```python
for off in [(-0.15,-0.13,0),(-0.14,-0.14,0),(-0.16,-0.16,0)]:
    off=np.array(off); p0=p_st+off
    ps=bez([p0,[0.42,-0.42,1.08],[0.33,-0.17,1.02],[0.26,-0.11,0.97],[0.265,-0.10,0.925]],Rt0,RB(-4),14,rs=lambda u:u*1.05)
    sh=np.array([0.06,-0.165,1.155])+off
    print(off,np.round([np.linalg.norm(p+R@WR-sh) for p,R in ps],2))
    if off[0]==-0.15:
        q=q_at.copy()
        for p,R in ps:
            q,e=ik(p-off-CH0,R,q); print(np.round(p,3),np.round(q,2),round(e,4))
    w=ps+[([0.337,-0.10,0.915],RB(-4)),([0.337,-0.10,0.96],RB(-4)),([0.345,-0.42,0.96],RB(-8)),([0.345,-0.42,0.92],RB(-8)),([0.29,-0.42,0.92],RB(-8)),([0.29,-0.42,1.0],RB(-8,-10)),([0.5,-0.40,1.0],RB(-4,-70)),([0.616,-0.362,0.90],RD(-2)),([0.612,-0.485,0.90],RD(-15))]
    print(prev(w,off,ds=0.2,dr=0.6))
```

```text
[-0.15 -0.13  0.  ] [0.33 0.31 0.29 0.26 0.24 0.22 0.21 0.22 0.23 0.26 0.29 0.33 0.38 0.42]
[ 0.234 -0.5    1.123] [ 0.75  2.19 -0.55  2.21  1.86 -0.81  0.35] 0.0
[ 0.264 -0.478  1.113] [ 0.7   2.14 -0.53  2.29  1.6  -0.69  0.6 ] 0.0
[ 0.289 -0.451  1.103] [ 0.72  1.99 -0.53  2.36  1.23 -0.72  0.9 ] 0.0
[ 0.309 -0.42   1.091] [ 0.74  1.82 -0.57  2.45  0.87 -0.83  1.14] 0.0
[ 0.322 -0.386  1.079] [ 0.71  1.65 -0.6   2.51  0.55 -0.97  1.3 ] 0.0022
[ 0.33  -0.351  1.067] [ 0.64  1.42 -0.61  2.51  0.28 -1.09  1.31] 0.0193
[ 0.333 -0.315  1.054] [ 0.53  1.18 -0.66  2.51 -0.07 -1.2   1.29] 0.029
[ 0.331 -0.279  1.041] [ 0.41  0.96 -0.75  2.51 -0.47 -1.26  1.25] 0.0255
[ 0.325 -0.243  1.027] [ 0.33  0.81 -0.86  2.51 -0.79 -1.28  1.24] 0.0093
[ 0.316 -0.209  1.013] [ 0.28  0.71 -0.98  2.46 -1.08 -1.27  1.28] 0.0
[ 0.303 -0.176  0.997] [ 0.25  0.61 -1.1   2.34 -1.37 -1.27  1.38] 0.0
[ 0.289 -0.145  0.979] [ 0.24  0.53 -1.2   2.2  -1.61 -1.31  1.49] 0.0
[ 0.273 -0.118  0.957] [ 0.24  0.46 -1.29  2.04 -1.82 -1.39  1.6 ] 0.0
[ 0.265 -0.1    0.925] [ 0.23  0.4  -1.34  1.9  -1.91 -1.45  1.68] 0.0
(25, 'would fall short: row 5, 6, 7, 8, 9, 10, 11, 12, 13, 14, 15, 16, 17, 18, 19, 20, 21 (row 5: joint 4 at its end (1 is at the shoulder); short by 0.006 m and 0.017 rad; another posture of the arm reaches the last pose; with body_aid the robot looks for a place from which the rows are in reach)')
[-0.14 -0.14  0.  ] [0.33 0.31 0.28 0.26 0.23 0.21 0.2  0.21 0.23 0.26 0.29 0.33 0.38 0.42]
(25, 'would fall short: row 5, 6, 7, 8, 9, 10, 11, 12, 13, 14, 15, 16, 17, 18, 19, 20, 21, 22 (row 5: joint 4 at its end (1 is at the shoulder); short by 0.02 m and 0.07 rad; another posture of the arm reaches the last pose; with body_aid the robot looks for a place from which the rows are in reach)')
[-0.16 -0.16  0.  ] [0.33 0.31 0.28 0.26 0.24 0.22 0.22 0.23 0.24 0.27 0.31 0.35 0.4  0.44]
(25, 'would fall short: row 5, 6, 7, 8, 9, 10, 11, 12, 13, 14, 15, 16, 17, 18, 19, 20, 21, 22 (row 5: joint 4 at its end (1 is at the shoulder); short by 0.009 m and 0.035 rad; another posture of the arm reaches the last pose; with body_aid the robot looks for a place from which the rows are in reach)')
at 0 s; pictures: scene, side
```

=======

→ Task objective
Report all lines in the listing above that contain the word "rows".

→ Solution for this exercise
(25, 'would fall short: row 5, 6, 7, 8, 9, 10, 11, 12, 13, 14, 15, 16, 17, 18, 19, 20, 21 (row 5: joint 4 at its end (1 is at the shoulder); short by 0.006 m and 0.017 rad; another posture of the arm reaches the last pose; with body_aid the robot looks for a place from which the rows are in reach)')
(25, 'would fall short: row 5, 6, 7, 8, 9, 10, 11, 12, 13, 14, 15, 16, 17, 18, 19, 20, 21, 22 (row 5: joint 4 at its end (1 is at the shoulder); short by 0.02 m and 0.07 rad; another posture of the arm reaches the last pose; with body_aid the robot looks for a place from which the rows are in reach)')
(25, 'would fall short: row 5, 6, 7, 8, 9, 10, 11, 12, 13, 14, 15, 16, 17, 18, 19, 20, 21, 22 (row 5: joint 4 at its end (1 is at the shoulder); short by 0.009 m and 0.035 rad; another posture of the arm reaches the last pose; with body_aid the robot looks for a place from which the rows are in reach)')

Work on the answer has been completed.